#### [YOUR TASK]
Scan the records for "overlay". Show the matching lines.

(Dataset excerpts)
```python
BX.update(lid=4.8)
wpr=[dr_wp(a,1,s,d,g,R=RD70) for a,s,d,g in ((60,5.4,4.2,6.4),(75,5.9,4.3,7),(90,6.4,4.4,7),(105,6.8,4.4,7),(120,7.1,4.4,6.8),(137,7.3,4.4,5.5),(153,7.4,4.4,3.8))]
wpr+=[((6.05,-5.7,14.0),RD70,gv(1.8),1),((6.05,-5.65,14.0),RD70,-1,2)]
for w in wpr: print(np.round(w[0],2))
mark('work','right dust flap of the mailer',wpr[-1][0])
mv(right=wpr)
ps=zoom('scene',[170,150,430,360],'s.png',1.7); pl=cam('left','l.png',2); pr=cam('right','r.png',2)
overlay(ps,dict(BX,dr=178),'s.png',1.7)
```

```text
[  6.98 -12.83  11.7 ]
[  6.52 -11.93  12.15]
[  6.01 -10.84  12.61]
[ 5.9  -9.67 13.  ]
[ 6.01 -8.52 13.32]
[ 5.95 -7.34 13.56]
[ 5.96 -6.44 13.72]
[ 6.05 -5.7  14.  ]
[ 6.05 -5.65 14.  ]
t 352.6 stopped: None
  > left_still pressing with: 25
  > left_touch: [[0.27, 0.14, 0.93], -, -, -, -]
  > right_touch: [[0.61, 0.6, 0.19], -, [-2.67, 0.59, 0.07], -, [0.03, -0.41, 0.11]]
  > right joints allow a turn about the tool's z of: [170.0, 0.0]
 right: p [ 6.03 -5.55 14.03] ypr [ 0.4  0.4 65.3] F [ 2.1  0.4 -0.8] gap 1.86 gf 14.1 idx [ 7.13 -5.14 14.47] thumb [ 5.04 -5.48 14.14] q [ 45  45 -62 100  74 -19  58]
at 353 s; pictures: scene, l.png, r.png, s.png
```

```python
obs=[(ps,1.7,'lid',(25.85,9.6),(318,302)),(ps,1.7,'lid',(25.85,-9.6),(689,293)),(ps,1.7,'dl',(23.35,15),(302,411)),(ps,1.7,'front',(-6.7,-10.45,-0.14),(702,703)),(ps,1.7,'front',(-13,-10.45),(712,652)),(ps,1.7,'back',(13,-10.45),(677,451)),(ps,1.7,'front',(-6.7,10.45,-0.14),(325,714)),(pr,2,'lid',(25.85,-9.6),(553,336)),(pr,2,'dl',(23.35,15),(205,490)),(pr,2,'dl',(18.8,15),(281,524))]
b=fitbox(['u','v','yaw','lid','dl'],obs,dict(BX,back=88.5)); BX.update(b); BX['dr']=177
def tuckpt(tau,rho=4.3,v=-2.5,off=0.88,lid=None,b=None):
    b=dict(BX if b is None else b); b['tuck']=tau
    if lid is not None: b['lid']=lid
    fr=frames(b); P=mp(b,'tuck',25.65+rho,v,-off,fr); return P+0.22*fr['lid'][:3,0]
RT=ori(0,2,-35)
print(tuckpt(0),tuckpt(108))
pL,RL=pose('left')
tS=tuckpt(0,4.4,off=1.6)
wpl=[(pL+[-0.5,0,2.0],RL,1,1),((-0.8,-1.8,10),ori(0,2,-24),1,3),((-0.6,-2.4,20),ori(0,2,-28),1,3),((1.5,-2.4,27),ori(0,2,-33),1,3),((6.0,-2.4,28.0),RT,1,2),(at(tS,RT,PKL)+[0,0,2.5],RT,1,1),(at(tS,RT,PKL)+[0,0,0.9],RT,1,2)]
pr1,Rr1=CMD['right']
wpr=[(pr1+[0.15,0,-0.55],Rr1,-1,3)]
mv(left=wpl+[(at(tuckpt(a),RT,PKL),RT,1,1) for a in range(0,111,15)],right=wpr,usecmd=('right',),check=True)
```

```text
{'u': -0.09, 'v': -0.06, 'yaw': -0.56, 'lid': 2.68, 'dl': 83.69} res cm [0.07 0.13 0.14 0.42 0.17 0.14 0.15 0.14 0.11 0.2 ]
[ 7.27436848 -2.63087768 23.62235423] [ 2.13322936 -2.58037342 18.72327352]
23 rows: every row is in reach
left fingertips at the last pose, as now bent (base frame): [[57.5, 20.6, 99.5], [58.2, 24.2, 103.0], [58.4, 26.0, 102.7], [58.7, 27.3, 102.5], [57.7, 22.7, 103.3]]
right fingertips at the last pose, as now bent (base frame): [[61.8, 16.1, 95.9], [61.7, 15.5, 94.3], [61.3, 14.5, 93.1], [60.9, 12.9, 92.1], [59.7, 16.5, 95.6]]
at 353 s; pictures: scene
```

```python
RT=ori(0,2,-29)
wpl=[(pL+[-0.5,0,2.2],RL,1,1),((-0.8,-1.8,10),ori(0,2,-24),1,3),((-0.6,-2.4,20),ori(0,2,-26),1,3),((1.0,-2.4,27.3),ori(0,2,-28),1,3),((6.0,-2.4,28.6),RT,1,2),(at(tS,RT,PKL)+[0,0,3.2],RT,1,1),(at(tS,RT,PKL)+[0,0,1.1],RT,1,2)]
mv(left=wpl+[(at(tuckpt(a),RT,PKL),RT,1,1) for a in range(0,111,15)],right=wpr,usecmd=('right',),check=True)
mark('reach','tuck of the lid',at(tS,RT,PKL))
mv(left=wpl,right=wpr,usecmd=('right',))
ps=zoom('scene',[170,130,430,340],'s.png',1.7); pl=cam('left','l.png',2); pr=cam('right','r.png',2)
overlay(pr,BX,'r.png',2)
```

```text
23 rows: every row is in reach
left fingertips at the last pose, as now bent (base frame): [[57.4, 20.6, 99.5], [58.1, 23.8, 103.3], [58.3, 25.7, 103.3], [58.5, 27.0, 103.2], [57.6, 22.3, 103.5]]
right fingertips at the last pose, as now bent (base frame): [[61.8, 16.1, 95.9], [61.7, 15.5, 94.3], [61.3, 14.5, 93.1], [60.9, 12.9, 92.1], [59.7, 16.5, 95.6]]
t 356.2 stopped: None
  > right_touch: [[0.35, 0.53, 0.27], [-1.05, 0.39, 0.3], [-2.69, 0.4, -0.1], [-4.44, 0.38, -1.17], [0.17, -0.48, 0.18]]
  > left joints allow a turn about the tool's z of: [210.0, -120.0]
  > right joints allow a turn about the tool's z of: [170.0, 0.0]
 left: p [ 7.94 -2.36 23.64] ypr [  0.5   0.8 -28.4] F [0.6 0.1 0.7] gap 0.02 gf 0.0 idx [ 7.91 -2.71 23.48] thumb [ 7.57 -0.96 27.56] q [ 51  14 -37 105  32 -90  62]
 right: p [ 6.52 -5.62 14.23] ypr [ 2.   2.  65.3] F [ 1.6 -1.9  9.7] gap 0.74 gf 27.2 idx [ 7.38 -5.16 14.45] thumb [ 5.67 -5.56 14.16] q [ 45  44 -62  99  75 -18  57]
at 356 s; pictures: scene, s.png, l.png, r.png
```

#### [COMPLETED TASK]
overlay(ps,dict(BX,dr=178),'s.png',1.7)
overlay(pr,BX,'r.png',2)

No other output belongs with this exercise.